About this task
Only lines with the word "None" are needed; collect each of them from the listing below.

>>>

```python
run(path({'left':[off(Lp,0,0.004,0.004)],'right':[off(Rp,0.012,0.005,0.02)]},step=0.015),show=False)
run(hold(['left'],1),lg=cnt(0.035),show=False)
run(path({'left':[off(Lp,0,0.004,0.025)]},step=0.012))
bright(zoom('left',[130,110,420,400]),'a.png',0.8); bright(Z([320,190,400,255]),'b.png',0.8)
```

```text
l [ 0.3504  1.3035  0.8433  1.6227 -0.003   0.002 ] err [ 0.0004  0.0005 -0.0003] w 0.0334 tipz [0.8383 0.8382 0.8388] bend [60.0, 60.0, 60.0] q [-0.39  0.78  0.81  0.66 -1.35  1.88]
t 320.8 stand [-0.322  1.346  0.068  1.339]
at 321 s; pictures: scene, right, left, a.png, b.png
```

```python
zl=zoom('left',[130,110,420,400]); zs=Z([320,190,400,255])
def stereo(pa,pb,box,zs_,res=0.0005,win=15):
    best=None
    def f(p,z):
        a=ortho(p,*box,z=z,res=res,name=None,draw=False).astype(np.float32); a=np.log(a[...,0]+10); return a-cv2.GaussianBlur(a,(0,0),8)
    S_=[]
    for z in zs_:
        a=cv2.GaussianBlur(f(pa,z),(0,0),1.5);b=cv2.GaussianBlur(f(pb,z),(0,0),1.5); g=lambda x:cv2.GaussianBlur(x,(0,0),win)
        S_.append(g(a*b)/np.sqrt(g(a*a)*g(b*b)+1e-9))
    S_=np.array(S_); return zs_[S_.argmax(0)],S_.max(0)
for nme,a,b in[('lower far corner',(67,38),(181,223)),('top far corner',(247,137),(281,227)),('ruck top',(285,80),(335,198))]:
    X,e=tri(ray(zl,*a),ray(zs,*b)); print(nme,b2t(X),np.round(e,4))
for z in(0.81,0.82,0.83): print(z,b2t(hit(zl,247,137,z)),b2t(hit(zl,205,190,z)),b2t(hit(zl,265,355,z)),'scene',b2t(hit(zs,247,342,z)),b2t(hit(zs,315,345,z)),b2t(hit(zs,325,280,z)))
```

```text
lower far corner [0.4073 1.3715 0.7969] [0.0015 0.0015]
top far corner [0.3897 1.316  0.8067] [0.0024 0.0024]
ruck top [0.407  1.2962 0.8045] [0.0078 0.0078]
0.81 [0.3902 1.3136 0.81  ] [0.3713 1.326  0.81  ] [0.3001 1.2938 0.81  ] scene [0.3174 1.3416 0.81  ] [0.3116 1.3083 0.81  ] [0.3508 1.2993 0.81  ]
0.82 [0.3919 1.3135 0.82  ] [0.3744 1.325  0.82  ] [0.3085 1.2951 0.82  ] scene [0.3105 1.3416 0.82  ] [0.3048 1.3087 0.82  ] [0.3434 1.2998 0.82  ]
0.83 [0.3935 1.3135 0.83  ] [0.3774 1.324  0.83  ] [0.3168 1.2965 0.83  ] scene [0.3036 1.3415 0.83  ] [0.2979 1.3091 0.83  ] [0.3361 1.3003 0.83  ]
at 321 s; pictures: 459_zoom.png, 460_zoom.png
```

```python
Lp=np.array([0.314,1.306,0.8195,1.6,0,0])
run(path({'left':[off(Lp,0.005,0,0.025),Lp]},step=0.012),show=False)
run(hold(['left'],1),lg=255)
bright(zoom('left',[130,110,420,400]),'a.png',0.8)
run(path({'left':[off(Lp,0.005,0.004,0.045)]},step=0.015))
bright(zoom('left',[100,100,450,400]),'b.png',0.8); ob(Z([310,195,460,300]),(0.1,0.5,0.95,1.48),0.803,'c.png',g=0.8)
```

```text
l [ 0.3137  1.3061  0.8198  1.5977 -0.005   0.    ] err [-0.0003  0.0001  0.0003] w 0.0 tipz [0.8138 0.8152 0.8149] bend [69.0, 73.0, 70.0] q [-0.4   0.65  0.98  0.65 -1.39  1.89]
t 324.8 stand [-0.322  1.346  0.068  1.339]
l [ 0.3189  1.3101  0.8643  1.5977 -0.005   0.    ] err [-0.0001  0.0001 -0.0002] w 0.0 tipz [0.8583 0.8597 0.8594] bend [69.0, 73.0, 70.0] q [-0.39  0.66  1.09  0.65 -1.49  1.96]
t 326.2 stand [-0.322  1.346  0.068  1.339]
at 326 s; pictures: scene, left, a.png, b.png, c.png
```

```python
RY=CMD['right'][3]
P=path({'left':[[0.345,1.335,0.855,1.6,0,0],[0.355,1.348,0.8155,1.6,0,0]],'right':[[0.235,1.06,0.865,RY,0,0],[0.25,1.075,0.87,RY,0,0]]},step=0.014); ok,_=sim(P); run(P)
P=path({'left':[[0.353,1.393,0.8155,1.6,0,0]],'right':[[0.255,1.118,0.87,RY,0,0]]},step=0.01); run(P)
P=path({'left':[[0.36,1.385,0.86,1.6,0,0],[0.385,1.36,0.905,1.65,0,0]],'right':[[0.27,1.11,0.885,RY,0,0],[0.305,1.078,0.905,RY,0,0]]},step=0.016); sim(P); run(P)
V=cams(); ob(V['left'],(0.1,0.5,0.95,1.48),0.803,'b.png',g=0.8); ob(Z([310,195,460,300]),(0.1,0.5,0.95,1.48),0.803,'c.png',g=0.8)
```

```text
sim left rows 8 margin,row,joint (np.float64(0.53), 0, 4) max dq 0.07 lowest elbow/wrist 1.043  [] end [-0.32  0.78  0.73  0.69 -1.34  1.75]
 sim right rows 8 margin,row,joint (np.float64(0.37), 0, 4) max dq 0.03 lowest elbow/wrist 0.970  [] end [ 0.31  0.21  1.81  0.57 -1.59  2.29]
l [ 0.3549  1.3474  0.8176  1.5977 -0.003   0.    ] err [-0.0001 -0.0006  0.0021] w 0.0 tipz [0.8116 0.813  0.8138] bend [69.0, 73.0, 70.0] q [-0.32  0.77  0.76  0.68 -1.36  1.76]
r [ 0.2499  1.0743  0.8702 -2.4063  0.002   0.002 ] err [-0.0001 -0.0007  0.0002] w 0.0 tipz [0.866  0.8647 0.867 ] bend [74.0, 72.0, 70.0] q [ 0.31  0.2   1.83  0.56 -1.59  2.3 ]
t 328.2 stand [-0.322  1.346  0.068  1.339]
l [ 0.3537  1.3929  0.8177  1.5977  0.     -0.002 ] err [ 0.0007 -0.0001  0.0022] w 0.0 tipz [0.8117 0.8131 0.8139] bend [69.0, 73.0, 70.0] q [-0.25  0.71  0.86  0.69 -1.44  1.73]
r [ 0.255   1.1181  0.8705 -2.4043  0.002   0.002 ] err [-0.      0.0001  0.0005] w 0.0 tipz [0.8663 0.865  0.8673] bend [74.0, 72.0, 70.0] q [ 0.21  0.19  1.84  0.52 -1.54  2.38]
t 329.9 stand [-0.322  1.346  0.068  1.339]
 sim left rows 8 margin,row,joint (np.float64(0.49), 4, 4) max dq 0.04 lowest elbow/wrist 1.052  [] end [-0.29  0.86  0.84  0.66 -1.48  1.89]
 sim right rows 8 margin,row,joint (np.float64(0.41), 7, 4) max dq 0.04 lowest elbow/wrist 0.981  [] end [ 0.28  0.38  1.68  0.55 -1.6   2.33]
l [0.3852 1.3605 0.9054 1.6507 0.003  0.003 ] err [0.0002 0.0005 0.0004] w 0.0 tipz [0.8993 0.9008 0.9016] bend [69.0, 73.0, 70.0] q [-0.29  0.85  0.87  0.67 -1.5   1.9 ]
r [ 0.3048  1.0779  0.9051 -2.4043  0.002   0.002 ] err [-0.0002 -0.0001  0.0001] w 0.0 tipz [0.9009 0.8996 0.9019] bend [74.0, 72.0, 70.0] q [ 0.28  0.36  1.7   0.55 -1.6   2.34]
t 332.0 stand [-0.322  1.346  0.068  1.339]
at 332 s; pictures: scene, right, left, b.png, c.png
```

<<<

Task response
    best=None
        a=ortho(p,*box,z=z,res=res,name=None,draw=False).astype(np.float32); a=np.log(a[...,0]+10); return a-cv2.GaussianBlur(a,(0,0),8)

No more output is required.